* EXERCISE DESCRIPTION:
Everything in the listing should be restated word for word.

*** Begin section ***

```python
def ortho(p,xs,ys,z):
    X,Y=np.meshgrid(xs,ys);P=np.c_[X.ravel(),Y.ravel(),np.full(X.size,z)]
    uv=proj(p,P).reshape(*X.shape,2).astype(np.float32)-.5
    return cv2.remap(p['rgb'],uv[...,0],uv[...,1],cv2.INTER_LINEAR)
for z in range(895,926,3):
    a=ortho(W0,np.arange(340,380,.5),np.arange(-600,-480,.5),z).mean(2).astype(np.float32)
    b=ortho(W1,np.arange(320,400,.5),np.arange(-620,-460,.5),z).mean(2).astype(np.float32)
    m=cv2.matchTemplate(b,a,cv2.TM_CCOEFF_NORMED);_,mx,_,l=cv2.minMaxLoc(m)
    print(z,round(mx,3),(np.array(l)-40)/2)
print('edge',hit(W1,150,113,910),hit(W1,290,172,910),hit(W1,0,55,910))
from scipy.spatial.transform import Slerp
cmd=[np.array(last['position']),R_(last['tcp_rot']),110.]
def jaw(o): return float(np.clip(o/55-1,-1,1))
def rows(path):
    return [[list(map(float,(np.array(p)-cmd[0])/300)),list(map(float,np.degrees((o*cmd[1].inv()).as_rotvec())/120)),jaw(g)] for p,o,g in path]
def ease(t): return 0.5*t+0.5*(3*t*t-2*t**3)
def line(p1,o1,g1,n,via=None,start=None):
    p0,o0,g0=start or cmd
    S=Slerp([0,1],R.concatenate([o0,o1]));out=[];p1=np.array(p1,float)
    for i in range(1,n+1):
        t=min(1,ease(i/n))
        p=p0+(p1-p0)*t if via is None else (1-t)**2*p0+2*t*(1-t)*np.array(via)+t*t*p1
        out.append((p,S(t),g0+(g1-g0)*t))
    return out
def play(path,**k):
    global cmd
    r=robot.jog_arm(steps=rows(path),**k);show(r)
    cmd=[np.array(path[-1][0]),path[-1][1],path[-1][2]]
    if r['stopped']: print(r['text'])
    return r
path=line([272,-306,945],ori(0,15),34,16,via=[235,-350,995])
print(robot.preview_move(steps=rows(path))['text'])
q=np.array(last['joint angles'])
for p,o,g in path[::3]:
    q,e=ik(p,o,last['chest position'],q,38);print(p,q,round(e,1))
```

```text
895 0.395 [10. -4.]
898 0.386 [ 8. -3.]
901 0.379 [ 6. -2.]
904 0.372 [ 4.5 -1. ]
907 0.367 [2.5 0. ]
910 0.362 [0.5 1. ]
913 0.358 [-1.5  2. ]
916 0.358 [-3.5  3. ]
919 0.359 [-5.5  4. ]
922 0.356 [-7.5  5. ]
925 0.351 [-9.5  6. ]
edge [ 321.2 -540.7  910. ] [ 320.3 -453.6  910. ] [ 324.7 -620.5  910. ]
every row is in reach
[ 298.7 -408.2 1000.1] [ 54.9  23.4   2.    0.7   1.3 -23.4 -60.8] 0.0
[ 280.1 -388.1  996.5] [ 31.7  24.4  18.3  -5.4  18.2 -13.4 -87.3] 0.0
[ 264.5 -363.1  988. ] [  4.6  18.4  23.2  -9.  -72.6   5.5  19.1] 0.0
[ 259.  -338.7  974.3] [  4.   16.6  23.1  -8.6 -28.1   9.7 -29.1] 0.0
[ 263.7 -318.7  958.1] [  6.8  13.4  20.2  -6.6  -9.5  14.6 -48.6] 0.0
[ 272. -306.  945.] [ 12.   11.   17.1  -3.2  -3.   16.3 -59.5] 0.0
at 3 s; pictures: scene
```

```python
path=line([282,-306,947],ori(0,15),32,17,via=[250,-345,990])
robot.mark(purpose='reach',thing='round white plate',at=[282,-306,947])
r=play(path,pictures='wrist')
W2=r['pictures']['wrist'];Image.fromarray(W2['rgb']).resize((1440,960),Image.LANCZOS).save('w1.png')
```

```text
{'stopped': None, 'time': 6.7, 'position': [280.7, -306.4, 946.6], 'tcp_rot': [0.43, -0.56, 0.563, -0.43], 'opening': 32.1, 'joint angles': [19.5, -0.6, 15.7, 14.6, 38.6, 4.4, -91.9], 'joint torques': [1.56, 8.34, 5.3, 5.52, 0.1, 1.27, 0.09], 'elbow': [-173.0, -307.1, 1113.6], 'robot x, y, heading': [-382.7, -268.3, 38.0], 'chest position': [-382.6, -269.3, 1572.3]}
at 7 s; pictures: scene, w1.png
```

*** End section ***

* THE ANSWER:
```python
def ortho(p,xs,ys,z):
    X,Y=np.meshgrid(xs,ys);P=np.c_[X.ravel(),Y.ravel(),np.full(X.size,z)]
    uv=proj(p,P).reshape(*X.shape,2).astype(np.float32)-.5
    return cv2.remap(p['rgb'],uv[...,0],uv[...,1],cv2.INTER_LINEAR)
for z in range(895,926,3):
    a=ortho(W0,np.arange(340,380,.5),np.arange(-600,-480,.5),z).mean(2).astype(np.float32)
    b=ortho(W1,np.arange(320,400,.5),np.arange(-620,-460,.5),z).mean(2).astype(np.float32)
    m=cv2.matchTemplate(b,a,cv2.TM_CCOEFF_NORMED);_,mx,_,l=cv2.minMaxLoc(m)
    print(z,round(mx,3),(np.array(l)-40)/2)
print('edge',hit(W1,150,113,910),hit(W1,290,172,910),hit(W1,0,55,910))
from scipy.spatial.transform import Slerp
cmd=[np.array(last['position']),R_(last['tcp_rot']),110.]
def jaw(o): return float(np.clip(o/55-1,-1,1))
def rows(path):
    return [[list(map(float,(np.array(p)-cmd[0])/300)),list(map(float,np.degrees((o*cmd[1].inv()).as_rotvec())/120)),jaw(g)] for p,o,g in path]
def ease(t): return 0.5*t+0.5*(3*t*t-2*t**3)
def line(p1,o1,g1,n,via=None,start=None):
    p0,o0,g0=start or cmd
    S=Slerp([0,1],R.concatenate([o0,o1]));out=[];p1=np.array(p1,float)
    for i in range(1,n+1):
        t=min(1,ease(i/n))
        p=p0+(p1-p0)*t if via is None else (1-t)**2*p0+2*t*(1-t)*np.array(via)+t*t*p1
        out.append((p,S(t),g0+(g1-g0)*t))
    return out
def play(path,**k):
    global cmd
    r=robot.jog_arm(steps=rows(path),**k);show(r)
    cmd=[np.array(path[-1][0]),path[-1][1],path[-1][2]]
    if r['stopped']: print(r['text'])
    return r
path=line([272,-306,945],ori(0,15),34,16,via=[235,-350,995])
print(robot.preview_move(steps=rows(path))['text'])
q=np.array(last['joint angles'])
for p,o,g in path[::3]:
    q,e=ik(p,o,last['chest position'],q,38);print(p,q,round(e,1))
```

```text
895 0.395 [10. -4.]
898 0.386 [ 8. -3.]
901 0.379 [ 6. -2.]
904 0.372 [ 4.5 -1. ]
907 0.367 [2.5 0. ]
910 0.362 [0.5 1. ]
913 0.358 [-1.5  2. ]
916 0.358 [-3.5  3. ]
919 0.359 [-5.5  4. ]
922 0.356 [-7.5  5. ]
925 0.351 [-9.5  6. ]
edge [ 321.2 -540.7  910. ] [ 320.3 -453.6  910. ] [ 324.7 -620.5  910. ]
every row is in reach
[ 298.7 -408.2 1000.1] [ 54.9  23.4   2.    0.7   1.3 -23.4 -60.8] 0.0
[ 280.1 -388.1  996.5] [ 31.7  24.4  18.3  -5.4  18.2 -13.4 -87.3] 0.0
[ 264.5 -363.1  988. ] [  4.6  18.4  23.2  -9.  -72.6   5.5  19.1] 0.0
[ 259.  -338.7  974.3] [  4.   16.6  23.1  -8.6 -28.1   9.7 -29.1] 0.0
[ 263.7 -318.7  958.1] [  6.8  13.4  20.2  -6.6  -9.5  14.6 -48.6] 0.0
[ 272. -306.  945.] [ 12.   11.   17.1  -3.2  -3.   16.3 -59.5] 0.0
at 3 s; pictures: scene
```

```python
path=line([282,-306,947],ori(0,15),32,17,via=[250,-345,990])
robot.mark(purpose='reach',thing='round white plate',at=[282,-306,947])
r=play(path,pictures='wrist')
W2=r['pictures']['wrist'];Image.fromarray(W2['rgb']).resize((1440,960),Image.LANCZOS).save('w1.png')
```

```text
{'stopped': None, 'time': 6.7, 'position': [280.7, -306.4, 946.6], 'tcp_rot': [0.43, -0.56, 0.563, -0.43], 'opening': 32.1, 'joint angles': [19.5, -0.6, 15.7, 14.6, 38.6, 4.4, -91.9], 'joint torques': [1.56, 8.34, 5.3, 5.52, 0.1, 1.27, 0.09], 'elbow': [-173.0, -307.1, 1113.6], 'robot x, y, heading': [-382.7, -268.3, 38.0], 'chest position': [-382.6, -269.3, 1572.3]}
at 7 s; pictures: scene, w1.png
```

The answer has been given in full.